The group=feed argument in the initial ggplot command defines which variable to use to split the dataset into individual lines.

Pie Charts

Pie charts are closely related to stacked bar graphs. In ggplot terms, you can think of a pie chart as a stacked bar chart that's been "wrapped" to form a circle. The code below uses the built in chickwts dataset to build a stacked bar chart of average chicken weight by feed type.

% df <- aggregate( chickwts$weight, by=list( chickwts$feed ), FUN=mean ) % names( df ) <- c( "feed", "weight" ) % df$feed <- reorder( df$feed, order( -df$weight ) ) % ggplot( df, aes( x="", y=weight, fill=feed ) ) + geom_bar( stat="identity", width=0.25 ) + ggtitle( "Mean Chicken Weighty by Feed Type" )
 
A ggplot stacked bar chart on the left, and a corresponding pie chart on the right

Notice the R commands aggregate( chickwts$weight, by=list( chickwts$feed), FUN=mean ) and df[ order( -df$weight ), ]. The first command aggregates chicken weight by feed type, producing a data frame with a single average weight entry for each feed type. The second command sorts the data frame descending by average weight. We want to do this, because in a pie chart we want to display slices in descending order from largest to smallest.

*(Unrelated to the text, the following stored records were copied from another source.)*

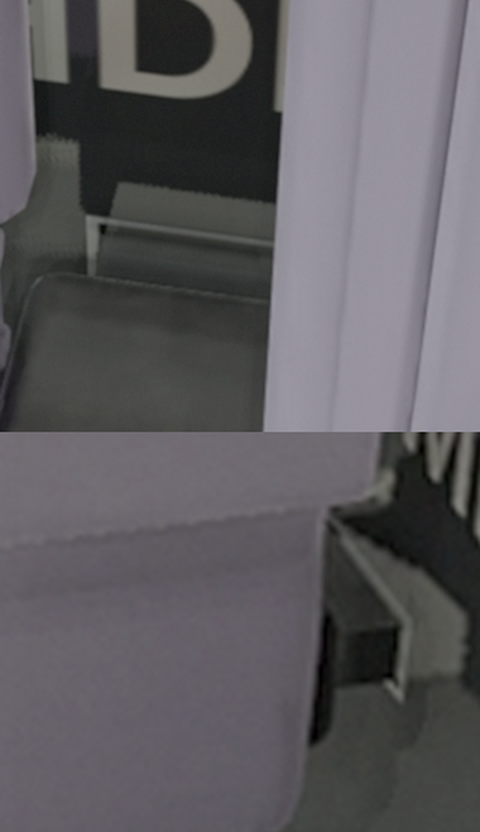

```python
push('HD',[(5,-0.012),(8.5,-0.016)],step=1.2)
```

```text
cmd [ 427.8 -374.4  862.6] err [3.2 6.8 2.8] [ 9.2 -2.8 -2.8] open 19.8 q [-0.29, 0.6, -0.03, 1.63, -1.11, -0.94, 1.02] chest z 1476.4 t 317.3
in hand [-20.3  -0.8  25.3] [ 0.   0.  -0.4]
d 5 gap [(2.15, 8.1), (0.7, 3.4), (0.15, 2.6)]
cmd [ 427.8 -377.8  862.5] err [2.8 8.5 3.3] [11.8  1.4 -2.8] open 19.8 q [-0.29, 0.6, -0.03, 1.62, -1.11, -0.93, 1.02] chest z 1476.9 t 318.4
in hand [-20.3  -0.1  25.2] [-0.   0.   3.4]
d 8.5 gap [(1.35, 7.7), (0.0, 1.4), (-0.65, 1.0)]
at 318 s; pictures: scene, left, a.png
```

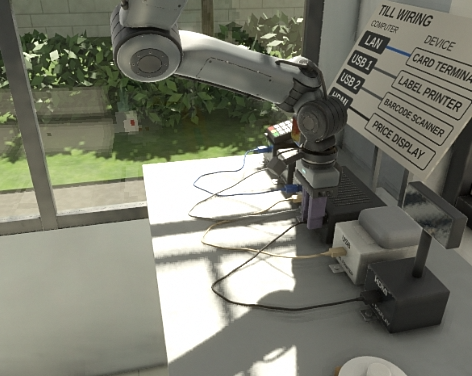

To convert the stacked bar chart into a pie chart, we simply add an additional ggplot command coord_polar to plot the data in polar coordinates. This produces the pie chart shown above and to the right.

% df <- aggregate( chickwts$weight, by=list( chickwts$feed ), FUN=mean ) % names( df ) <- c( "feed", "weight" ) % df <- df[ order( -df$weight ), ] % ggplot( df, aes( x="", y=weight, fill=feed ) ) + geom_bar( stat="identity" ) + coord_polar( "y", start=0 ) + ggtitle( "Mean Chicken Weighty by Feed Type" )

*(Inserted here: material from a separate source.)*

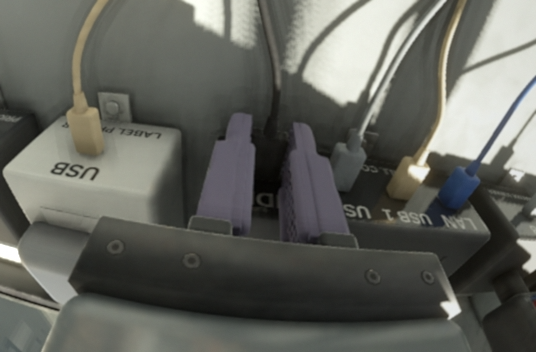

Here's a slightly more informative and aesthetic version of the pie chart. You can check your R knowledge and consult the ggplot documentation to explore the commands used to create this chart.

% df <- aggregate( chickwts$weight, by=list( chickwts$feed ), FUN=mean ) % names( df ) <- c( "feed", "weight" ) % df <- df[ order( -df$weight ), ] % lbl <- paste( df$feed, "\n", round( df$weight / 16.0, 1 ), "lb", sep = "" ) % cb_palette <- c( "#999999", "#E69F00", "#56B4E9", "#009E73", "#F0E442", "#0072B2" ) % df$pos <- cumsum( df$weight ) - ( df$weight / 2 ) % df$feed <- factor( df$feed, levels = df$feed[ order( df$weight ) ] ) % pie <- ggplot( df, aes( x="", y=weight, fill=feed ) ) % pie <- pie + geom_bar( colour="black", stat="identity" ) + coord_polar( "y", start=0 ) % pie <- pie + theme( axis.ticks=element_blank(), axis.title=element_blank(), axis.text.y=element_blank(), axis.text.x=element_text( colour="black" ), legend.position="none" ) % pie <- pie + scale_y_continuous( breaks=df$pos, labels=lbl ) % pie <- pie + scale_fill_manual( values=cb_palette ) % pie <- pie + ggtitle( "Mean Chicken Weight by Feed Type" ) % print( pie )
A more informative and aesthetic version of the original pie chart

Scatterplots

A scatterplot is normally used to look for relationships between two variables. For example, suppose we wanted to visually explore whether a relationship exists between a tree's height and its volume. This can be done using the geom_point command.

% df <- trees % ggplot( data=df, aes( x=Height, y=Volume ) ) + geom_point( shape=20, size=3.0 ) + ggtitle( "Tree Height vs Volume" )
 
A scatterplot of tree height versus volume on the left, and the same scatterplot with a linear regression line and 95% confidence region on the right

The figure suggests there appears to be a relationship between tree height and volume, but it would be useful to plot a regression line through the points to see how well it fits the data, and what its slope is. This can be done in ggplot using the geom_smooth command.

% df <- trees % ggplot( data=df, aes( x=Height, y=Volume ) ) + geom_point( shape=20, size=3.0 ) + geom_smooth( method=lm ) + ggtitle( "Tree Height vs Volume" )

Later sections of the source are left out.